Defending Ancient Waters

Encountering the monumental work of artist Hera Büyüktaşcıyan at the CCCOD in Tours was a revelation for me.

I had the honor of composing music for her work and performing it in situ.

THE GARDEN

Hera Büyüktaşcıyan explores the different ways in which memory, identity, and knowledge are shaped by waves of history that are both deeply rooted and constantly evolving. In Tours, she was struck by the changing course of the Loire River, which carries ancestral memories but is marked by the presence of our civilization and by Tours' once-glorious past in silk weaving.

Having been born in the Loire Valley myself, Hera's work "The Garden," exhibited opposite her "Defending Ancient Waters" at the Olivier Debré Contemporary Art Center, naturally resonated with me, reminding me of the French gardens typical of our Renaissance heritage. I had the opportunity to accompany flutist Géraldine Carrillo on historical musical repertoire.

Faced with the monumental wave filling the nave, I immediately felt carried away by the Loire current, carrying centuries-old stories. It was natural for Géraldine (Renaissance flutes) and me (percussion, guitar, and electronics) to physically navigate from one bank to the other of these two works, on either side of "Defending Ancient Waters."
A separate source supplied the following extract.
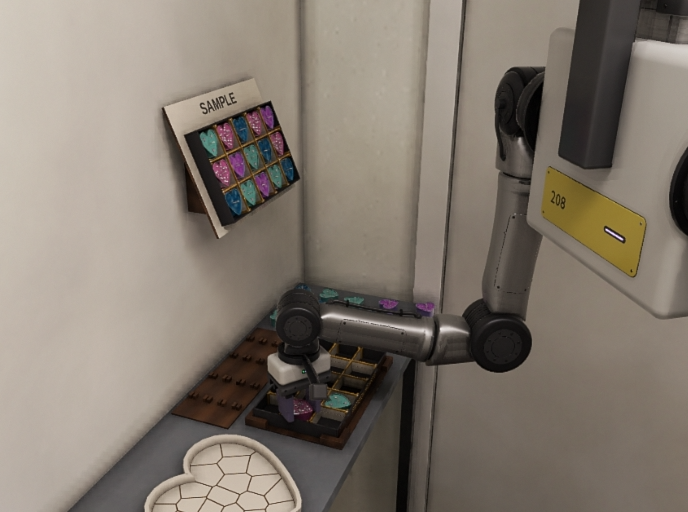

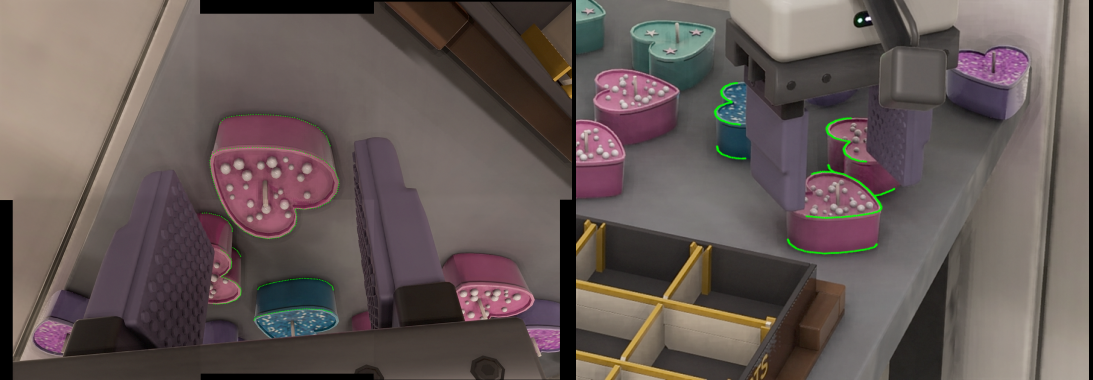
The Loire white mulberry trees, silk

Hera's "musical score," made up of wood chips and fragments of memories, guided my work.
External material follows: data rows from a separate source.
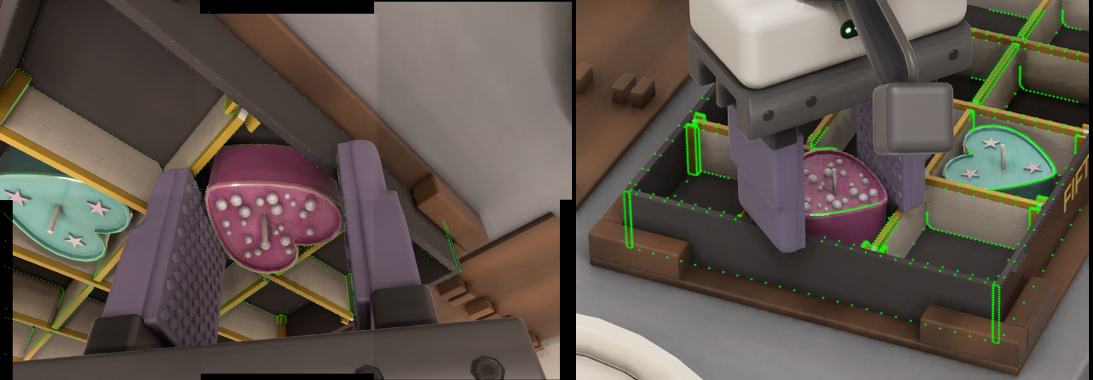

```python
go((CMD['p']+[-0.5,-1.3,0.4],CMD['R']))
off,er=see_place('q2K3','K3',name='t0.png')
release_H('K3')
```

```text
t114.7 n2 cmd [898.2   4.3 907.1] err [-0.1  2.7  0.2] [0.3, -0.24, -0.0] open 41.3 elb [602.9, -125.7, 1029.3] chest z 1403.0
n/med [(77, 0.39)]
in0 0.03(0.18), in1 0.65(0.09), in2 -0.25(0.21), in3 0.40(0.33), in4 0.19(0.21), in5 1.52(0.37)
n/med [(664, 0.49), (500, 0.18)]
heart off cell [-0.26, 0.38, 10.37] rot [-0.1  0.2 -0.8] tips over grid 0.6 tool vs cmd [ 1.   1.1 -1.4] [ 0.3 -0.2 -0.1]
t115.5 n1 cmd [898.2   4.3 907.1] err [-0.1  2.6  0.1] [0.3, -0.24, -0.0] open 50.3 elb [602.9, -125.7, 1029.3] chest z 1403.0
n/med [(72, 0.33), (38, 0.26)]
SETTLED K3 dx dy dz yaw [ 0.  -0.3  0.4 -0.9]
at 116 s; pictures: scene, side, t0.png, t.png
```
Like a musical echo to Defending Ancient Waters, I reinterpreted the words of Kathleen Raine, Virginia Woolf, Charles Péguy, Shakespeare, and Ovid, spoken by actor Bernard Picot, the concert-reading's master of ceremonies, using an electric bowed guitar and electronics.

Downstream

The decision to play the electric guitar with a bow was an obvious one: this bowed string, seemingly unchanging yet subtly shifting, sculpts the sonic shores of my memory over time. "Au fil de l'eau" (with the flow of water) is an expression that, in my opinion, perfectly suits this facet of Hera Büyüktaşcıyan's work, as it brings together the thread (of silk) and the flow of the river. It is therefore the title I have chosen for this musical movement.
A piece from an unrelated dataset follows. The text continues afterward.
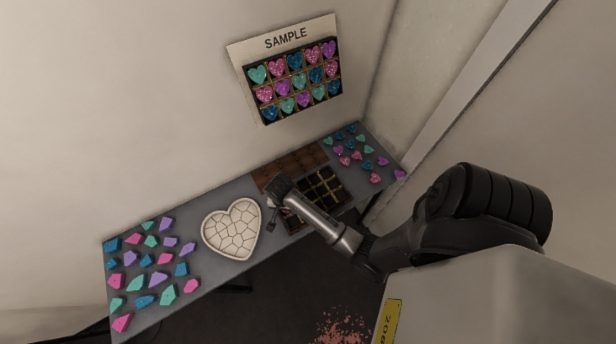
Using a looper, I superimposed my musical interpretation of the sequences that Hera created on the surface of the water with the wood chips. Each one disappears from memory but reappears in echoes, transformed by human gesture and time. The current of the Loire River is musically transformed into a soundtrack, a silk thread whose fragments of sound gradually turn into silkworms. It is the electronic processing that transforms them in this way, allowing us to hear the silkworms feeding on white mulberry leaves, then gradually fading away, giving way to the Loire of the present, whose banks have been disrupted by time.